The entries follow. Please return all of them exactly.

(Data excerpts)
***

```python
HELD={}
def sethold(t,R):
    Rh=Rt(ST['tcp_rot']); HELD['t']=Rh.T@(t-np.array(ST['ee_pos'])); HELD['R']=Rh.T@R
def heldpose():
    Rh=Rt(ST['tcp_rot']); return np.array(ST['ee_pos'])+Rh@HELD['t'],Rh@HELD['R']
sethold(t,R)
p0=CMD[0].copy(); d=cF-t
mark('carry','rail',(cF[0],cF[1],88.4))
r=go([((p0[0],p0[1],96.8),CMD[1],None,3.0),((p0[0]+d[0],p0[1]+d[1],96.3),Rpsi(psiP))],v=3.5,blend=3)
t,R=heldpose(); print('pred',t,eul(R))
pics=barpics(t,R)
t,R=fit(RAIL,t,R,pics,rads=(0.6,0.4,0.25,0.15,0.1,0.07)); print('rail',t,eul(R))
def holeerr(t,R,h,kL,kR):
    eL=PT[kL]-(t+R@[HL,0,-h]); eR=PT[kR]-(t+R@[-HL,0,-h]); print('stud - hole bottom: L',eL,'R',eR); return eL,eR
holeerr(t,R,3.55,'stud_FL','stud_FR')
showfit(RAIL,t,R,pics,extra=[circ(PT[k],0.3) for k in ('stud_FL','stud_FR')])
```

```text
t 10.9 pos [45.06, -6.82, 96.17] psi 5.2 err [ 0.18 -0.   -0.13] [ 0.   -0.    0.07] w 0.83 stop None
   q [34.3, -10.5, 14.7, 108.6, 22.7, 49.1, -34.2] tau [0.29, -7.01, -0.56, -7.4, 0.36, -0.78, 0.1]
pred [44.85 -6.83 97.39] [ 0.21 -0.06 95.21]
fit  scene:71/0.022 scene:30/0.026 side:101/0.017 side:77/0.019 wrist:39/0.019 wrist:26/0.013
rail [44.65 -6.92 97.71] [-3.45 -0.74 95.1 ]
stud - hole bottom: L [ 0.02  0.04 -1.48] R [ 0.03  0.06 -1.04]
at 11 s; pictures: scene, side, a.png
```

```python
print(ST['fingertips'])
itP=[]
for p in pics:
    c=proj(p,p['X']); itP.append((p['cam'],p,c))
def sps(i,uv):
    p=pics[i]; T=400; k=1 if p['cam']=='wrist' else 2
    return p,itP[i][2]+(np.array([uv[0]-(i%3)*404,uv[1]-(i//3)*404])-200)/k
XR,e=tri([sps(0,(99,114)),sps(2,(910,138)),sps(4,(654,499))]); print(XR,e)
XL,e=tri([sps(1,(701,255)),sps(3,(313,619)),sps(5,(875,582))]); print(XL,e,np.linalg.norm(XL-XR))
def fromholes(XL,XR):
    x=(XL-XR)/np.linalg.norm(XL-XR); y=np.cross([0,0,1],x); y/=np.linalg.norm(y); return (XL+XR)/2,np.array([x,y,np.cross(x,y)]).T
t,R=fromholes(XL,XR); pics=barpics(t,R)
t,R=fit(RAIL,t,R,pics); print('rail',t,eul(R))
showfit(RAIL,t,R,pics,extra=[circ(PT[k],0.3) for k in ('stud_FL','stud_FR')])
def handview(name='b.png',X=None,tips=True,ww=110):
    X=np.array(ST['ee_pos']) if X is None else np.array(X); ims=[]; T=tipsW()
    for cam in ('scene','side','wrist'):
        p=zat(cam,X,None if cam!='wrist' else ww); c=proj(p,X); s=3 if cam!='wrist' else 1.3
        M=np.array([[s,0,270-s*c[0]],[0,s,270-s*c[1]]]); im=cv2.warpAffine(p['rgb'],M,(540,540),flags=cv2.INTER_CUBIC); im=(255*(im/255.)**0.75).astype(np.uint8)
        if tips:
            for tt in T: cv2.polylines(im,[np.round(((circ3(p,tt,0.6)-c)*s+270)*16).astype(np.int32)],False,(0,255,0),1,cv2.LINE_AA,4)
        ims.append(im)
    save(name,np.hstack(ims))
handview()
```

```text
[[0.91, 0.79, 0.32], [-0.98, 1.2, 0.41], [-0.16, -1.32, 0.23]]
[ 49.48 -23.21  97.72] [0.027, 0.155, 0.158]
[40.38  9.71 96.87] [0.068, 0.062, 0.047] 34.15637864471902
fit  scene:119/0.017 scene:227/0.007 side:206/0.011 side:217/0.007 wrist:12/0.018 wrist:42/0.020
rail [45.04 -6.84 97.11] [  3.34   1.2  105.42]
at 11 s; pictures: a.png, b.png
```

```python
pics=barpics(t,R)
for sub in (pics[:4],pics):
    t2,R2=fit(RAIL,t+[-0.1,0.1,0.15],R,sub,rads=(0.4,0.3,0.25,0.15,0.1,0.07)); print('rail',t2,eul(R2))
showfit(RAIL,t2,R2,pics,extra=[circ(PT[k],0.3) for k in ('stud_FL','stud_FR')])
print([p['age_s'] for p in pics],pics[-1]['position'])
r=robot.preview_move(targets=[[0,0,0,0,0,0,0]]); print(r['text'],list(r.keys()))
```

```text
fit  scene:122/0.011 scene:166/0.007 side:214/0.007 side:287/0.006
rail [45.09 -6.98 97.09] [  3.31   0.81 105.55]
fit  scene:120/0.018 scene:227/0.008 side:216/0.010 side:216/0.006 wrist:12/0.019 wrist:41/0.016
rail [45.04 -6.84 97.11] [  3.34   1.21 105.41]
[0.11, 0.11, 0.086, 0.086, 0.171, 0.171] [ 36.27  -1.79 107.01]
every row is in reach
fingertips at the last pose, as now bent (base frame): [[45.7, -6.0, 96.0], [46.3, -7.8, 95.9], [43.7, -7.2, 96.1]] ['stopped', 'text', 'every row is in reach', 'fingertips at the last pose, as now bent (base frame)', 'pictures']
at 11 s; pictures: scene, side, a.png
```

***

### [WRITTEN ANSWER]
```python
HELD={}
def sethold(t,R):
    Rh=Rt(ST['tcp_rot']); HELD['t']=Rh.T@(t-np.array(ST['ee_pos'])); HELD['R']=Rh.T@R
def heldpose():
    Rh=Rt(ST['tcp_rot']); return np.array(ST['ee_pos'])+Rh@HELD['t'],Rh@HELD['R']
sethold(t,R)
p0=CMD[0].copy(); d=cF-t
mark('carry','rail',(cF[0],cF[1],88.4))
r=go([((p0[0],p0[1],96.8),CMD[1],None,3.0),((p0[0]+d[0],p0[1]+d[1],96.3),Rpsi(psiP))],v=3.5,blend=3)
t,R=heldpose(); print('pred',t,eul(R))
pics=barpics(t,R)
t,R=fit(RAIL,t,R,pics,rads=(0.6,0.4,0.25,0.15,0.1,0.07)); print('rail',t,eul(R))
def holeerr(t,R,h,kL,kR):
    eL=PT[kL]-(t+R@[HL,0,-h]); eR=PT[kR]-(t+R@[-HL,0,-h]); print('stud - hole bottom: L',eL,'R',eR); return eL,eR
holeerr(t,R,3.55,'stud_FL','stud_FR')
showfit(RAIL,t,R,pics,extra=[circ(PT[k],0.3) for k in ('stud_FL','stud_FR')])
```

```text
t 10.9 pos [45.06, -6.82, 96.17] psi 5.2 err [ 0.18 -0.   -0.13] [ 0.   -0.    0.07] w 0.83 stop None
   q [34.3, -10.5, 14.7, 108.6, 22.7, 49.1, -34.2] tau [0.29, -7.01, -0.56, -7.4, 0.36, -0.78, 0.1]
pred [44.85 -6.83 97.39] [ 0.21 -0.06 95.21]
fit  scene:71/0.022 scene:30/0.026 side:101/0.017 side:77/0.019 wrist:39/0.019 wrist:26/0.013
rail [44.65 -6.92 97.71] [-3.45 -0.74 95.1 ]
stud - hole bottom: L [ 0.02  0.04 -1.48] R [ 0.03  0.06 -1.04]
at 11 s; pictures: scene, side, a.png
```

```python
print(ST['fingertips'])
itP=[]
for p in pics:
    c=proj(p,p['X']); itP.append((p['cam'],p,c))
def sps(i,uv):
    p=pics[i]; T=400; k=1 if p['cam']=='wrist' else 2
    return p,itP[i][2]+(np.array([uv[0]-(i%3)*404,uv[1]-(i//3)*404])-200)/k
XR,e=tri([sps(0,(99,114)),sps(2,(910,138)),sps(4,(654,499))]); print(XR,e)
XL,e=tri([sps(1,(701,255)),sps(3,(313,619)),sps(5,(875,582))]); print(XL,e,np.linalg.norm(XL-XR))
def fromholes(XL,XR):
    x=(XL-XR)/np.linalg.norm(XL-XR); y=np.cross([0,0,1],x); y/=np.linalg.norm(y); return (XL+XR)/2,np.array([x,y,np.cross(x,y)]).T
t,R=fromholes(XL,XR); pics=barpics(t,R)
t,R=fit(RAIL,t,R,pics); print('rail',t,eul(R))
showfit(RAIL,t,R,pics,extra=[circ(PT[k],0.3) for k in ('stud_FL','stud_FR')])
def handview(name='b.png',X=None,tips=True,ww=110):
    X=np.array(ST['ee_pos']) if X is None else np.array(X); ims=[]; T=tipsW()
    for cam in ('scene','side','wrist'):
        p=zat(cam,X,None if cam!='wrist' else ww); c=proj(p,X); s=3 if cam!='wrist' else 1.3
        M=np.array([[s,0,270-s*c[0]],[0,s,270-s*c[1]]]); im=cv2.warpAffine(p['rgb'],M,(540,540),flags=cv2.INTER_CUBIC); im=(255*(im/255.)**0.75).astype(np.uint8)
        if tips:
            for tt in T: cv2.polylines(im,[np.round(((circ3(p,tt,0.6)-c)*s+270)*16).astype(np.int32)],False,(0,255,0),1,cv2.LINE_AA,4)
        ims.append(im)
    save(name,np.hstack(ims))
handview()
```

```text
[[0.91, 0.79, 0.32], [-0.98, 1.2, 0.41], [-0.16, -1.32, 0.23]]
[ 49.48 -23.21  97.72] [0.027, 0.155, 0.158]
[40.38  9.71 96.87] [0.068, 0.062, 0.047] 34.15637864471902
fit  scene:119/0.017 scene:227/0.007 side:206/0.011 side:217/0.007 wrist:12/0.018 wrist:42/0.020
rail [45.04 -6.84 97.11] [  3.34   1.2  105.42]
at 11 s; pictures: a.png, b.png
```

```python
pics=barpics(t,R)
for sub in (pics[:4],pics):
    t2,R2=fit(RAIL,t+[-0.1,0.1,0.15],R,sub,rads=(0.4,0.3,0.25,0.15,0.1,0.07)); print('rail',t2,eul(R2))
showfit(RAIL,t2,R2,pics,extra=[circ(PT[k],0.3) for k in ('stud_FL','stud_FR')])
print([p['age_s'] for p in pics],pics[-1]['position'])
r=robot.preview_move(targets=[[0,0,0,0,0,0,0]]); print(r['text'],list(r.keys()))
```

```text
fit  scene:122/0.011 scene:166/0.007 side:214/0.007 side:287/0.006
rail [45.09 -6.98 97.09] [  3.31   0.81 105.55]
fit  scene:120/0.018 scene:227/0.008 side:216/0.010 side:216/0.006 wrist:12/0.019 wrist:41/0.016
rail [45.04 -6.84 97.11] [  3.34   1.21 105.41]
[0.11, 0.11, 0.086, 0.086, 0.171, 0.171] [ 36.27  -1.79 107.01]
every row is in reach
fingertips at the last pose, as now bent (base frame): [[45.7, -6.0, 96.0], [46.3, -7.8, 95.9], [43.7, -7.2, 96.1]] ['stopped', 'text', 'every row is in reach', 'fingertips at the last pose, as now bent (base frame)', 'pictures']
at 11 s; pictures: scene, side, a.png
```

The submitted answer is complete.